Non solo la salute, ma anche vita di ogni giorno. Perché la malattia stravolge il quotidiano, modifica per sempre le certezze sulle quali si costruisce il proprio progetto. Così, per chi assiste un malato di Aids l’obiettivo più difficile non è tanto quello di contenere i sintomi della sindrome, ormai in larga parte controllabili grazie agli sviluppi della medicina, quanto quello di restituire un futuro a chi con l’Aids ci convive ogni giorno.
“Siamo passati da un servizio di 'accompagnamento alla morte', nel corso del quale eravamo per forza di cose limitati all’assistenza per il trasporto in ospedale e al supporto nei bisogni quotidiani, a un sostegno a tutto tondo, con l’obiettivo per l’assistito di riprendere contatto con la vita”, racconta a Osa News Pino Taddeo.
Lo psicologo da oltre un ventennio si occupa per la Cooperativa Osa di assistenza ai malati Aids. Un lavoro che la Cooperativa comincia nel 1990, nel picco di emergenza che ha portato al varo della legge 135 del 5 giugno dello stesso anno.
In due decenni, Il servizio di assistenza domiciliare per malati di AIDS è mutato considerevolmente, seguendo di pari passo le novità in campo medico scientifico. Lo 'spartiacque' è nel 1996. A partire da quell’anno, con l'arrivo della terapia Haart l'aspettativa di vita è aumentata vertiginosamente, mentre nei primi anni '90 era solo di una manciata di mesi. Prima, gli operatori erano notevolmente impegnati da un punto di vista professionale e emotivo: in mancanza di terapie efficaci, il servizio si limitava all'intervento e al supporto quotidiano, in attesa di una morte inevitabile.
La seconda fase del servizio per malati di AIDS è quindi scattata a fine anni '90, dopo l’avvento dell’Haart. Tutto, a cavallo tra il vecchio e il nuovo millennio, è cambiato radicalmente: da casa-centrico si è evoluto in una collaborazione per il recupero delle potenzialità della persona. Il malato di AIDS, grazie alle nuove terapie, vive di più e ha diritto a vivere sfruttando a pieno le proprie potenzialità. “Lo schema di azione che attuiamo insieme agli altri professionisti di Osa – spiega Taddeo -, adesso punta proprio sull'integrazione tra l'aspetto sociale e sanitario: in altre parole, si tratta di sostenere le persone malate di AIDS sul piano medico ma anche e soprattutto emotivo”.

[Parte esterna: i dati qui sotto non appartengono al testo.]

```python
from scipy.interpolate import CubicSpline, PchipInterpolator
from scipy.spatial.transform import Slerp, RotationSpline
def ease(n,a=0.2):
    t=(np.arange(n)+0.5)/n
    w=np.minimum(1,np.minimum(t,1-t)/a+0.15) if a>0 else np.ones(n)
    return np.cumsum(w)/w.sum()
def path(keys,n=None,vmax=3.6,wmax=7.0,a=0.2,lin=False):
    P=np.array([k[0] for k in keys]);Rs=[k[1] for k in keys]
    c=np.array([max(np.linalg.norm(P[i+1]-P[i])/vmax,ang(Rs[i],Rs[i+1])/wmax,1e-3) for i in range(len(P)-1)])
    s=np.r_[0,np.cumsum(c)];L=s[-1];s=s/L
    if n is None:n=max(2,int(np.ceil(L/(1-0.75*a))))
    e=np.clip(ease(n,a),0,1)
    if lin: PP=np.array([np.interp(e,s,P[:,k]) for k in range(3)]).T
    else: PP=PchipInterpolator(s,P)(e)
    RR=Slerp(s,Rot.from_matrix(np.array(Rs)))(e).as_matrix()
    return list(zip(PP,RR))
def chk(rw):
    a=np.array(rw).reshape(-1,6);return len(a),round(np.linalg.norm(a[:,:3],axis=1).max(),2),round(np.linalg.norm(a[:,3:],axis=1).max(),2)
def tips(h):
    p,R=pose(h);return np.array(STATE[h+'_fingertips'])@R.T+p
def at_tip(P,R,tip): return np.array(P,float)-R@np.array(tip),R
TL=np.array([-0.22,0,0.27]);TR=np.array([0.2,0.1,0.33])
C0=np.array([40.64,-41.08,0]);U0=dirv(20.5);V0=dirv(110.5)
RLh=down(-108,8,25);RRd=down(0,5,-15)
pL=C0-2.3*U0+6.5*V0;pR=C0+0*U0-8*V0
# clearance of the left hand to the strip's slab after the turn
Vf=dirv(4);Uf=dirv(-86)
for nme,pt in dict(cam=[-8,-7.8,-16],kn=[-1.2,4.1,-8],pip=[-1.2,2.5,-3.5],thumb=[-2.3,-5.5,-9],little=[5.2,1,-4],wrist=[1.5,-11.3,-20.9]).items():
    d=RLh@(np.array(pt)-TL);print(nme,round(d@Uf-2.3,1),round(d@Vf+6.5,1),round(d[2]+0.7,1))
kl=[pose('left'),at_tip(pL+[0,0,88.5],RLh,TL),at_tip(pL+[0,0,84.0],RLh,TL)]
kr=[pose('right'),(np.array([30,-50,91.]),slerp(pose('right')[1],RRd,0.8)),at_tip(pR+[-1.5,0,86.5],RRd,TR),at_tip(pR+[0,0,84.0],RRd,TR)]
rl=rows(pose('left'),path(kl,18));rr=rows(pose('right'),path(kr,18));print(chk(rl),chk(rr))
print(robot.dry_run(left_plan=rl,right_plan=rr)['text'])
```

“Le persone che abbiamo oggi in carico – continua lo psicologo – sono per la gran parte autonome, quindi il nostro intervento si è modificato rispetto al passato. Oggi collaboriamo con tutti i servizi sul territorio per cercare di recuperare tutte le potenzialità della persona, con un occhio ad un eventuale reinserimento nel lavoro, ma anche e soprattutto per fornire un sostegno in un percorso di recupero della socialità dei legami familiari e sociali”.